(Image credit: Houston Museum of Fine Arts)
One of the more unique and recognizable names in Texas was Miss Ima Hogg. Her father was James Stephen Hogg, the first native born governor of Texas, who served as governor from 1891 to 1895. James and Sarah Ann Stinson Hogg had three sons and Imogene, their only daughter. It is not known for certain who Imogene was named for, but the story is told that James had a brother named Thomas Elisha Hogg, a Confederate Captain, who had written a Civil War poem “The Fate of Marvin.” The poem was about a Southern girl named Ima who had cared for a Union soldier. There are some stories floating around that she had a sister named Ura, but according to published genealogy records, Ima was the only daughter of Jim Hogg and Sarah Stinson Hogg.

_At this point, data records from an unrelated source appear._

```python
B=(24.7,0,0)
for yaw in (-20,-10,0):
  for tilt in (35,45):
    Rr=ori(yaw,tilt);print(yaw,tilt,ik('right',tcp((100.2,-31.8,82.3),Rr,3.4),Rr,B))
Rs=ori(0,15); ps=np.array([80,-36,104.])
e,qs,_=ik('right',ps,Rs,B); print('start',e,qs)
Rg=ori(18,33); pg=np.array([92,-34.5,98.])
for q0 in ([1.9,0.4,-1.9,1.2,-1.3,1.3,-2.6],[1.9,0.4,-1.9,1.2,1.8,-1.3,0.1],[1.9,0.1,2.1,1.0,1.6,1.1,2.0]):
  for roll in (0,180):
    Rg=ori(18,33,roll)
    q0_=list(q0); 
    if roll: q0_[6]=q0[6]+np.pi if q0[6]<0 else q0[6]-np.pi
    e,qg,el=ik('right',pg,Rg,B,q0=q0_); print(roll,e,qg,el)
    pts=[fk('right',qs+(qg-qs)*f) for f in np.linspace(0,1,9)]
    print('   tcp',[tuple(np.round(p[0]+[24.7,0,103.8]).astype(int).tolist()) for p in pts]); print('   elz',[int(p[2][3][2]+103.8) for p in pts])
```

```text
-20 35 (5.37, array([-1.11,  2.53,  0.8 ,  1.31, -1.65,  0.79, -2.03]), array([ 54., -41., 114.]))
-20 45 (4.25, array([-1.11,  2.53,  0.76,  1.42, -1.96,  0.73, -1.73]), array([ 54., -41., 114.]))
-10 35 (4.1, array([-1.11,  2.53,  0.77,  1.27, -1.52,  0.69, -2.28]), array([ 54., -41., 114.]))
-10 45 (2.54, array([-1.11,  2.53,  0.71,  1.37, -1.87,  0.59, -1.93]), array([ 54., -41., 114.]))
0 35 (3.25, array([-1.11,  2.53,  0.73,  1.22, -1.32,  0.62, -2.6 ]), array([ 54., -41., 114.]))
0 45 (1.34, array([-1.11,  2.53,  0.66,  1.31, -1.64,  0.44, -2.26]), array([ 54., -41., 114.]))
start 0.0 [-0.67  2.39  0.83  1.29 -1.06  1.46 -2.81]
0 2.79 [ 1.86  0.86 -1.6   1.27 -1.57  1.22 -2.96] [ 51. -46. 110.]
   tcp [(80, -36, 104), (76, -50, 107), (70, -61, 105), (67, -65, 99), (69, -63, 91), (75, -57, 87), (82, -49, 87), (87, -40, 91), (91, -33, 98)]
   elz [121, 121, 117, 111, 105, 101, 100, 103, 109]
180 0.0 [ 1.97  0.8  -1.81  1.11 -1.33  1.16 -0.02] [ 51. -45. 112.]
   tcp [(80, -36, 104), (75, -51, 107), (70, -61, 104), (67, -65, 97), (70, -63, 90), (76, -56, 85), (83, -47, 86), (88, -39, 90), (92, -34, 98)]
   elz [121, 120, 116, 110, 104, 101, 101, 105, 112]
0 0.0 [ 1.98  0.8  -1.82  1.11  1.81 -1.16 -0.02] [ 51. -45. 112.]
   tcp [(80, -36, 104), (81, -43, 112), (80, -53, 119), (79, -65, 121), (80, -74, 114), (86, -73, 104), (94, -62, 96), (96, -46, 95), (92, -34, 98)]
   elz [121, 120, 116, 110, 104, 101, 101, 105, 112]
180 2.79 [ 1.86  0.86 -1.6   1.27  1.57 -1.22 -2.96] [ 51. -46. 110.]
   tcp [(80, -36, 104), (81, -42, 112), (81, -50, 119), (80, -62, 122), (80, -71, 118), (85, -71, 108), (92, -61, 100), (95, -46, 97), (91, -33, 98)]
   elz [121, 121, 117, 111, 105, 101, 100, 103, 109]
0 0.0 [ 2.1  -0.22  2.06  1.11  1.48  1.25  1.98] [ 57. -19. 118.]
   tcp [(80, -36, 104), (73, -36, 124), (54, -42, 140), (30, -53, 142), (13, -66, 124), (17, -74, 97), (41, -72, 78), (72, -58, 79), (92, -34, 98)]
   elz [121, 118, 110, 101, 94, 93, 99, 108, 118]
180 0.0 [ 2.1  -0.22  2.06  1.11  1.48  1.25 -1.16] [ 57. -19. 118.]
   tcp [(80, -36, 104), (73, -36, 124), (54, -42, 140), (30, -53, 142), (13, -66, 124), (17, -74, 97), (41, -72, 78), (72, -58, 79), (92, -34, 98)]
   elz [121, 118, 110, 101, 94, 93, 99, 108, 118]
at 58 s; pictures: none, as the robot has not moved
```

Jim Hogg’s father was General Joseph I. Hogg who had helped draft the 1845 Texas Constitution. Both Jim’s father and mother, the former Lucanda McMath, died when he was young and he was raised by an aunt. Jim started out in the newspaper business as a type setter for his local paper in Rusk and later published his own newspapers in Longview and Quitman from 1871 to 1873. Some of the early causes he supported were to oppose the radical reconstruction of the South following the Civil War and more particularly to comment on the activities of state police force of the last reconstruction governor, Edmund J. Davis. He also served as justice of the peace in Quitman from 1873 to 1875. Jim also spent the two years studying law and was admitted to the Texas bar in 1875. He made an unsuccessful run for the State Legislature in 1876, which was his only defeat in an election.
Jim was elected County Attorney in 1878 and then served as Disrict Attorney of Wood County from 1880 to 1884. For the next several years, he practiced law in East Texas. He publicly opposed the poll tax and was a proponent of allowing all adults to vote regardless of race or sex before amendments were passed to put both into law. Ima was born July 10, 1882 in Mineola, Texas while Jim Hogg was serving as district attorney.
He served two terms as Governor of Texas, from 1891 to 1895. While governor, Jim worked with the newly created Railroad Commission to monitor and oversee the development of railroads in Texas. He helped counteract the policies of unscrupulous railroad operators having to do with excessive shipping rates being charged within the state, alleged manipulation of stock prices and he helped to guard citizens against unfair land practices of the railroad companies. Hogg died in 1906 when he was only 56 years old. About a year earlier, he had been injured in a railroad accident and never was completely healthy thereafter. His wife, Sarah Ann, had predeceased him a decade earlier. In 1913, Jim Hogg County in far south Texas was named for the late governor when it was created out of Duvall and Brooks counties.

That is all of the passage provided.